2018 Hardanger Fiddle Music and Dance Workshop

July 19-22, 2018

Folklore Village, Dodgeville, Wisconsin

Features the traditional music and dance of the Hardangerfjord region of Norway

The HFAA's Annual Workshop offers a very special opportunity for getting to know Norwegian Hardanger fiddle music and dance traditions in depth. We are dedicated to both nurturing beginners and providing challenges for the more advanced. We invite you to come and join us in an environment that has been called "the warmest and most supportive in North America."

The HFAA was proud to present, for the first time in the US, the outstanding dance and music traditions of the Hardangerfjord area of Norway. Additionally, we were extremely proud to present for the first time at HFAA the preeminent hardingfele master Knut Hamre, renowned both in Norway and abroad for his concerts and recordings and highly esteemed for his teaching. Accompanying him were two of the most important teachers of the Hardangerfjord dance tradition, Per Øyvind Tveiten and Brit Sørland. 

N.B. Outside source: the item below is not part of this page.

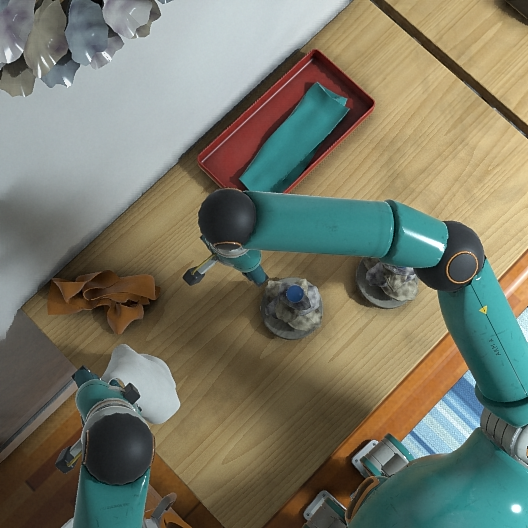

The region around Hardangerfjord, located on Norway’s west coast southeast of Bergen, is said to be the birthplace of the Hardanger fiddle and lent its name to the instrument. This region may possibly have the longest continuous tradition of hardingfele playing. The "Jaastad Fiddle", a hardingfele crafted by Ole Jensen Jaastad of Ullensvang in Hardanger, is dated 1651 (although this date is disputed). The father-son team of Isak and Trond Botnen from Kvam in Hardanger made reportedly over a thousand hardingfeler, in what could have been one of the earliest examples of mass production of musical instruments, during the late 1600’s and throughout the 1700’s. This availability of good instruments caused the hardingfele tradition of Hardangerfjord to flourish.

In addition to our Norwegian staff, our experienced staff of North American hardingfele teachers--Vidar Skrede, Andrea Een, Loretta Kelley, and Laura Thompson--presented the traditions from various hardingfele areas of Norway at the beginner and intermediate levels. We also offered beginner mentoring led by Eden Ehm for those who have not played hardingfele before, or who need extra help. As always we also offered one-hour classes in Norwegian traditional singing on Friday, Saturday and Sunday, that year taught by Arna Rennan of Duluth, a Norwegian-American who spent many years in Norway and who has a deep grounding in its vocal traditions.